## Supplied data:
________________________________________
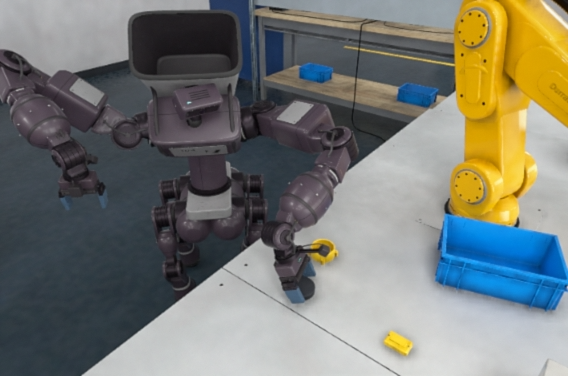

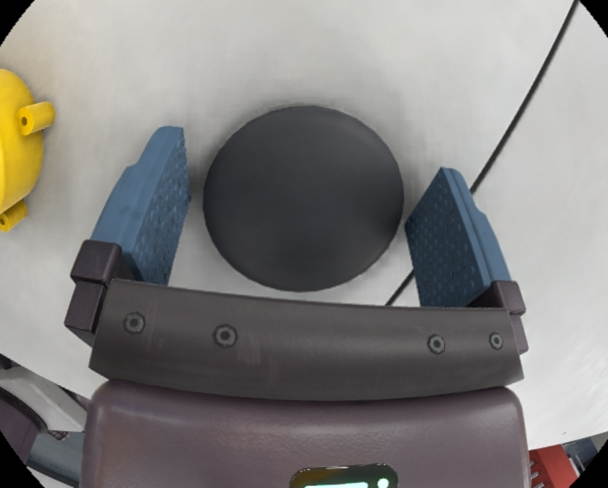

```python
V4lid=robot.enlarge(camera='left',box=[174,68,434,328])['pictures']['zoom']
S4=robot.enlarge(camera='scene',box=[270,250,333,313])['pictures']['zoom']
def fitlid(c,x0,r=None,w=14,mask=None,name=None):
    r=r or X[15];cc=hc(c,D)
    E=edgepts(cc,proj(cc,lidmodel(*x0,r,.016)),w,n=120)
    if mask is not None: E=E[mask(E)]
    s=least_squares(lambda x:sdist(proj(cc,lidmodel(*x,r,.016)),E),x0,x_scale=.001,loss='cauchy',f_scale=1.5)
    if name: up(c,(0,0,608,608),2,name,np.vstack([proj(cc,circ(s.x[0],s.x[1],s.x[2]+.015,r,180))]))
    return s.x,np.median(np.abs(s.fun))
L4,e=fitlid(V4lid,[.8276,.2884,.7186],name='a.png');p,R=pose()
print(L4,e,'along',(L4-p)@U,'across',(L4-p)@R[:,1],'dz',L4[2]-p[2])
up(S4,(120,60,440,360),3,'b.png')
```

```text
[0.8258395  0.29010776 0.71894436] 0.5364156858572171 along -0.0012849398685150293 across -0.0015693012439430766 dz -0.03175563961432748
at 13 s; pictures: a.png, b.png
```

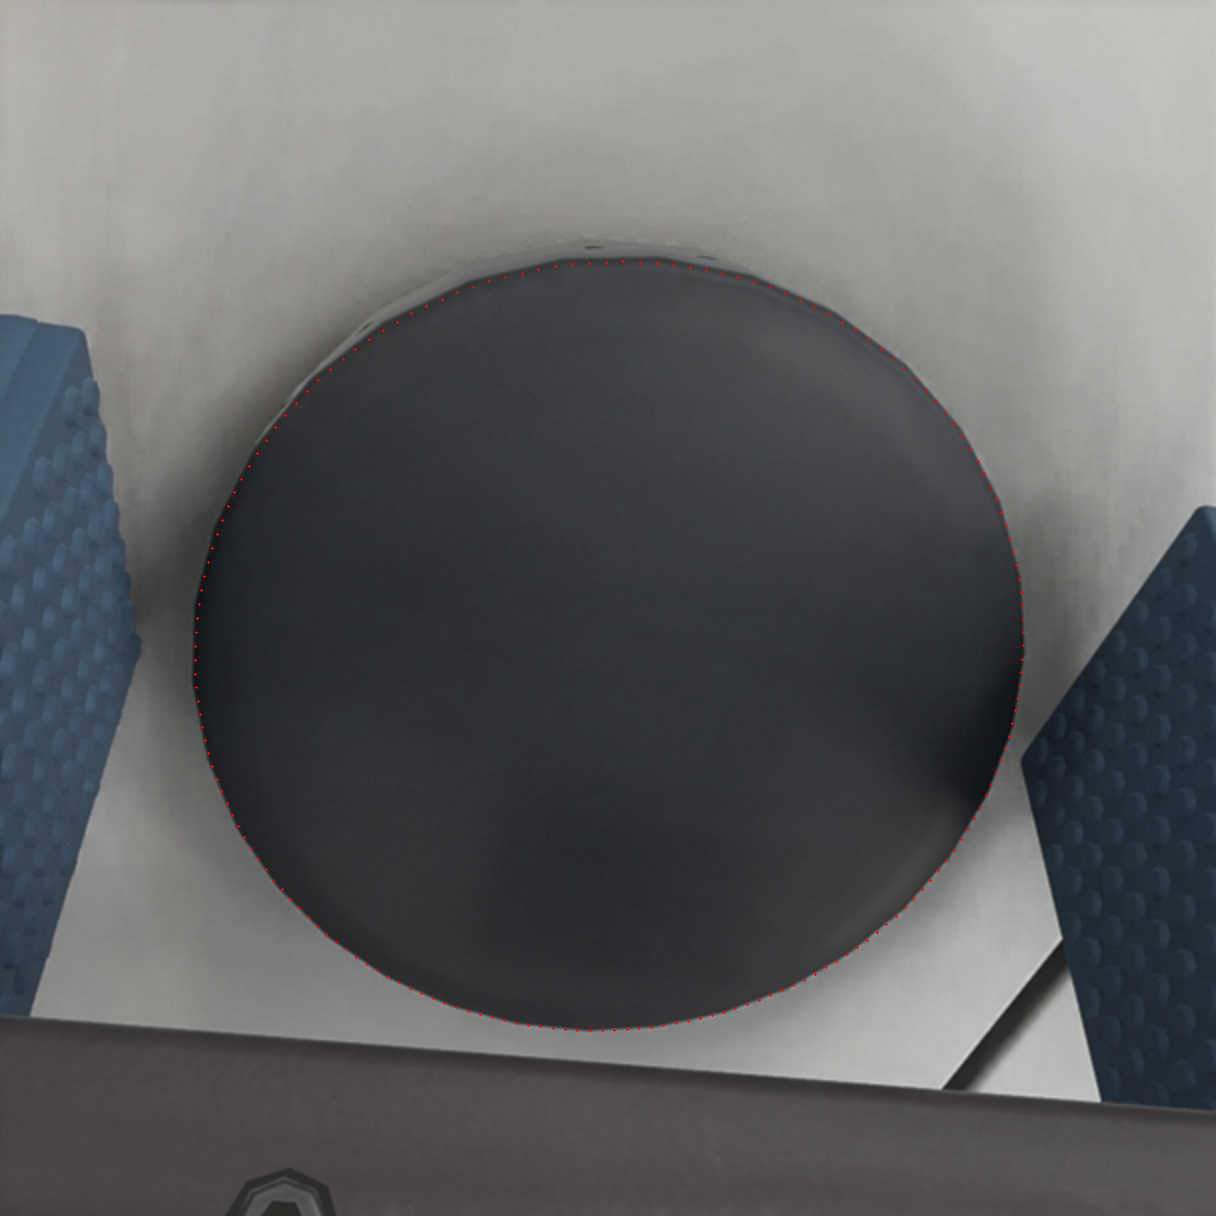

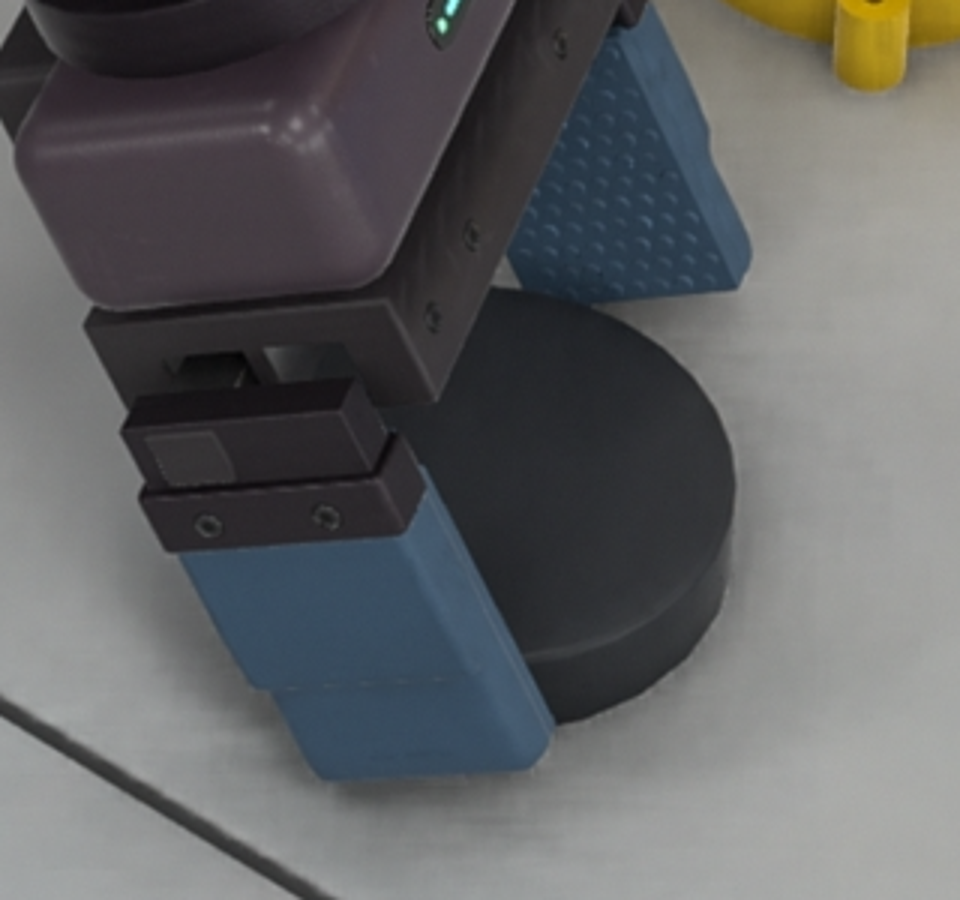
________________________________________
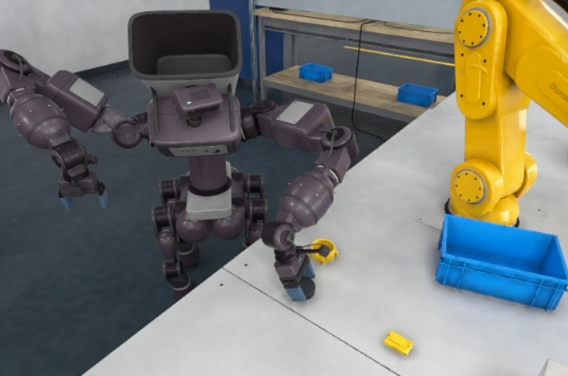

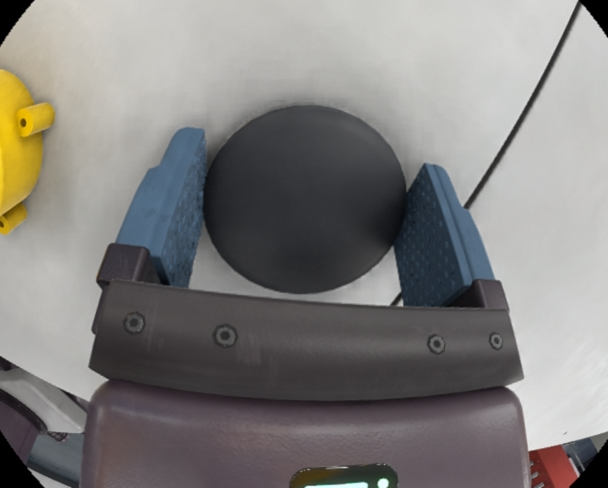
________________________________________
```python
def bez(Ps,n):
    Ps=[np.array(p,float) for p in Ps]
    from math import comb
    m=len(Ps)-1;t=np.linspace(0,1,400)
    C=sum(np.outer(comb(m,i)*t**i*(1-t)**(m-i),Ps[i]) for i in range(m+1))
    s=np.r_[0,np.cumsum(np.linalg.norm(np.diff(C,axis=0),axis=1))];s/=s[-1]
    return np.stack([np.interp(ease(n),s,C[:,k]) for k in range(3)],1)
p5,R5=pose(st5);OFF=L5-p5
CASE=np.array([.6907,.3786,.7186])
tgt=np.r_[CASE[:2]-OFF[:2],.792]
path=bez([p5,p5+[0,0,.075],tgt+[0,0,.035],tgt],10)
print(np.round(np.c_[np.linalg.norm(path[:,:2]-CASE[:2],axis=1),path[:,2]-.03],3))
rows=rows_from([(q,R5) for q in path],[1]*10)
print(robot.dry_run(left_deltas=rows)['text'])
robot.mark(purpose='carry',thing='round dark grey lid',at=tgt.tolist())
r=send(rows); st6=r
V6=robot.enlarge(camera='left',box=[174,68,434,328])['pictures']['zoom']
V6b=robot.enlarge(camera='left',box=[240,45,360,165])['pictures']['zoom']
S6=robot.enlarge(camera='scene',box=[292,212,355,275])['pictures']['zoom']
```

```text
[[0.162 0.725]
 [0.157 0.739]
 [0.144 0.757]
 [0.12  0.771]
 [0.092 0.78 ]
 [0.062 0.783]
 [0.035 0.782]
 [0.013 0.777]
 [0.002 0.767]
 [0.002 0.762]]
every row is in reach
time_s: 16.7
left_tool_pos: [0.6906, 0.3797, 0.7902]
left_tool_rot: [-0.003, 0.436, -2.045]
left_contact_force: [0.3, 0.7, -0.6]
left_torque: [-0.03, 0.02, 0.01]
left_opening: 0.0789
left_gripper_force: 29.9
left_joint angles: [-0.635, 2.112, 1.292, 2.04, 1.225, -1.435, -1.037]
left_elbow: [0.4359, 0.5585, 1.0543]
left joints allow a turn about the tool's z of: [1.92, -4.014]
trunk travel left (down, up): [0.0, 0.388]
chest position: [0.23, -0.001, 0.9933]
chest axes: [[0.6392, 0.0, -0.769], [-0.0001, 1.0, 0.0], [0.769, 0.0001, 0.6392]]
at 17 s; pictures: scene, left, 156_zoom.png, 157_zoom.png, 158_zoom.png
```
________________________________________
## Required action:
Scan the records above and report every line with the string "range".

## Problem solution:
    C=sum(np.outer(comb(m,i)*t**i*(1-t)**(m-i),Ps[i]) for i in range(m+1))
    return np.stack([np.interp(ease(n),s,C[:,k]) for k in range(3)],1)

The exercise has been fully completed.